The energy of a photon has a specific frequency of electromagnetic (EM) radiation, and the energy is directly proportional to the frequency. The energy of the photon is equal to,

$E=h\cdot {f}$

Where $h$ is equal to Planck's constant (6.62607015 x 10^-34 J $\cdot$ s), and $f$ is equal to EM radiation frequency.

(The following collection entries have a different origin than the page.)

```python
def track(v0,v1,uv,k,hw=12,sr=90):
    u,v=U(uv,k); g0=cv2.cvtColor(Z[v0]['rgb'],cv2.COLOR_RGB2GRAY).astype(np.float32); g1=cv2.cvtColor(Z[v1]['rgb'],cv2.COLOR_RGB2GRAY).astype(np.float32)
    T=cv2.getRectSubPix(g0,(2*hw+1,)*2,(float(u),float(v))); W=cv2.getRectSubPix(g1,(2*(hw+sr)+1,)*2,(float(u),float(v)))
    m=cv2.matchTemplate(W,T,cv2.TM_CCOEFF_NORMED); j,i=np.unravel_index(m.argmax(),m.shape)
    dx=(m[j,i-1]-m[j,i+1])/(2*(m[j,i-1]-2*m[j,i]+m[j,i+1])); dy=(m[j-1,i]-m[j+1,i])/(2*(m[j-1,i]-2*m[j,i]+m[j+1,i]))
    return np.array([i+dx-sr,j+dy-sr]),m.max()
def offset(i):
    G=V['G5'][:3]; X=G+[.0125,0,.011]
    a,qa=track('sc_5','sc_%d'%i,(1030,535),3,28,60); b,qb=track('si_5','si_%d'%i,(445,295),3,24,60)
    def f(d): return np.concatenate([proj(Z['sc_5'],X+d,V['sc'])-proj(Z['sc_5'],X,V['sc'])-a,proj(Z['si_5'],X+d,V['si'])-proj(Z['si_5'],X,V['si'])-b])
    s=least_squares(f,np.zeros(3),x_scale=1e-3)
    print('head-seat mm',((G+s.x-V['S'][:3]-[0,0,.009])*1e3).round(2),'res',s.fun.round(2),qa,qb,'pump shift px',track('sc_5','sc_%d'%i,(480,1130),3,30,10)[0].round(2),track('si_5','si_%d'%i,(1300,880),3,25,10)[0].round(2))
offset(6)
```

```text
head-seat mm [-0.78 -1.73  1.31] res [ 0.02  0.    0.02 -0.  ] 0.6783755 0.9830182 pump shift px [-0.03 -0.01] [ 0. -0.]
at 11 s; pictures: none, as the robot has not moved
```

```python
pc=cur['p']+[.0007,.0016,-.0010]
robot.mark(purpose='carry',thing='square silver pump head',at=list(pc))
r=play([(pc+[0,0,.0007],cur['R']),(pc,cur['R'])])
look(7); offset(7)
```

Rearranging this equation allows for the calculation of the photon EM radiation frequency,

$E=h\cdot {f}$

$f={\frac {E}{h}}$

The calculated photon energy was equal to 3.01 × 10^-33 J, therefore the EM radiation frequency of the emitted photon from the $n_{{3}\rightarrow {2}}$ transition of an electron in a 1D box with a length of 1.0 cm is,

$f={\frac {3.01\times 10^{-33}{\text{ J}}}{6.6261\times 10^{-34}{\text{ J}}{\text{ s}}}}$

$f=4.54{\text{s}}^{-1}=4.54{\text{Hz}}$